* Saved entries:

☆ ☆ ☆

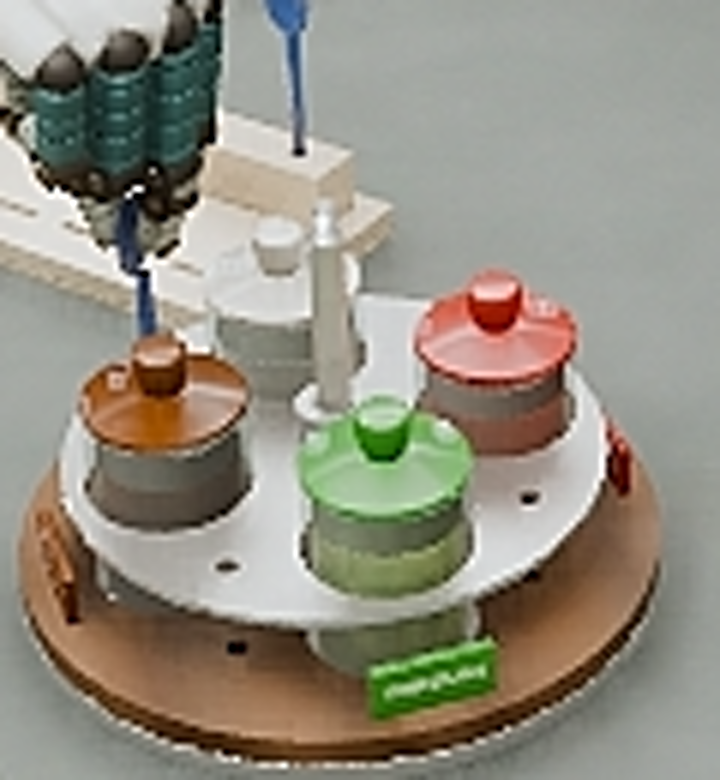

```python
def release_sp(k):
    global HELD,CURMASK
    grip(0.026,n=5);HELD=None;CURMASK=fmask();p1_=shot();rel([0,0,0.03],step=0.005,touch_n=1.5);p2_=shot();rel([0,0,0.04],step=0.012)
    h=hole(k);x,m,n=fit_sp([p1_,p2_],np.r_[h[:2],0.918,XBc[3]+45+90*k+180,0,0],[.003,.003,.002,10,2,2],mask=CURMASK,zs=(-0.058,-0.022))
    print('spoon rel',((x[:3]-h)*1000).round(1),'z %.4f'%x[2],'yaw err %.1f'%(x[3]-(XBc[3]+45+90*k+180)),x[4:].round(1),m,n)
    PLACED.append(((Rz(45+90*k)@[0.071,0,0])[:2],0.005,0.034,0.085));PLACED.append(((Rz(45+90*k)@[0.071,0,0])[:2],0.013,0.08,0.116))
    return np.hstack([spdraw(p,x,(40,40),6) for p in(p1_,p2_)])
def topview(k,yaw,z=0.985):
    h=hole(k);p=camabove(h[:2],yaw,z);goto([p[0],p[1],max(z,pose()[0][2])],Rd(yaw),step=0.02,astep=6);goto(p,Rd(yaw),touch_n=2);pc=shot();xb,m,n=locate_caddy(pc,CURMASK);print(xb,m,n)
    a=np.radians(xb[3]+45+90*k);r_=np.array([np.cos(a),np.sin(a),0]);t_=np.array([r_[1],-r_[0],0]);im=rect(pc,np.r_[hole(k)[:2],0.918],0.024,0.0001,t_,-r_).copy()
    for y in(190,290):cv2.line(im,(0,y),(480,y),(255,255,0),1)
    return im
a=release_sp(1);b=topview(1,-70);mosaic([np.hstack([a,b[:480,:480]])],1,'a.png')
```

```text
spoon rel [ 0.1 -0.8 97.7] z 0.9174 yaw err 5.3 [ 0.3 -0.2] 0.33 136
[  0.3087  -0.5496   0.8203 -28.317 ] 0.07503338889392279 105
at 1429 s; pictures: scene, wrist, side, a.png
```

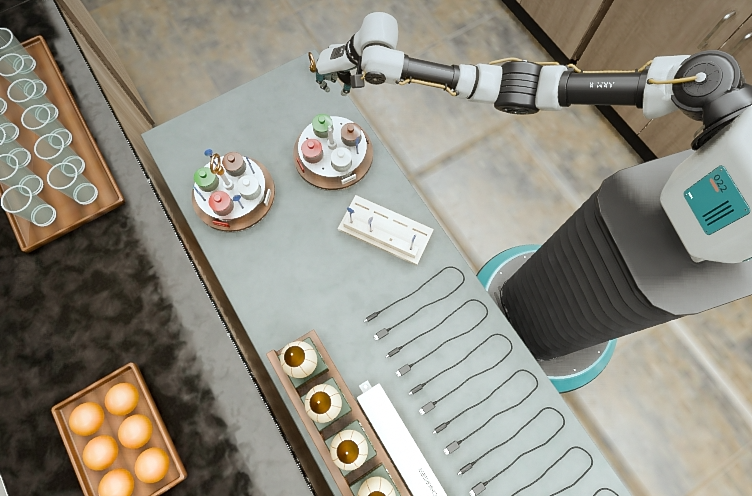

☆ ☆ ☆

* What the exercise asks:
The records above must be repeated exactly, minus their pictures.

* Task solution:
```python
def release_sp(k):
    global HELD,CURMASK
    grip(0.026,n=5);HELD=None;CURMASK=fmask();p1_=shot();rel([0,0,0.03],step=0.005,touch_n=1.5);p2_=shot();rel([0,0,0.04],step=0.012)
    h=hole(k);x,m,n=fit_sp([p1_,p2_],np.r_[h[:2],0.918,XBc[3]+45+90*k+180,0,0],[.003,.003,.002,10,2,2],mask=CURMASK,zs=(-0.058,-0.022))
    print('spoon rel',((x[:3]-h)*1000).round(1),'z %.4f'%x[2],'yaw err %.1f'%(x[3]-(XBc[3]+45+90*k+180)),x[4:].round(1),m,n)
    PLACED.append(((Rz(45+90*k)@[0.071,0,0])[:2],0.005,0.034,0.085));PLACED.append(((Rz(45+90*k)@[0.071,0,0])[:2],0.013,0.08,0.116))
    return np.hstack([spdraw(p,x,(40,40),6) for p in(p1_,p2_)])
def topview(k,yaw,z=0.985):
    h=hole(k);p=camabove(h[:2],yaw,z);goto([p[0],p[1],max(z,pose()[0][2])],Rd(yaw),step=0.02,astep=6);goto(p,Rd(yaw),touch_n=2);pc=shot();xb,m,n=locate_caddy(pc,CURMASK);print(xb,m,n)
    a=np.radians(xb[3]+45+90*k);r_=np.array([np.cos(a),np.sin(a),0]);t_=np.array([r_[1],-r_[0],0]);im=rect(pc,np.r_[hole(k)[:2],0.918],0.024,0.0001,t_,-r_).copy()
    for y in(190,290):cv2.line(im,(0,y),(480,y),(255,255,0),1)
    return im
a=release_sp(1);b=topview(1,-70);mosaic([np.hstack([a,b[:480,:480]])],1,'a.png')
```

```text
spoon rel [ 0.1 -0.8 97.7] z 0.9174 yaw err 5.3 [ 0.3 -0.2] 0.33 136
[  0.3087  -0.5496   0.8203 -28.317 ] 0.07503338889392279 105
at 1429 s; pictures: scene, wrist, side, a.png
```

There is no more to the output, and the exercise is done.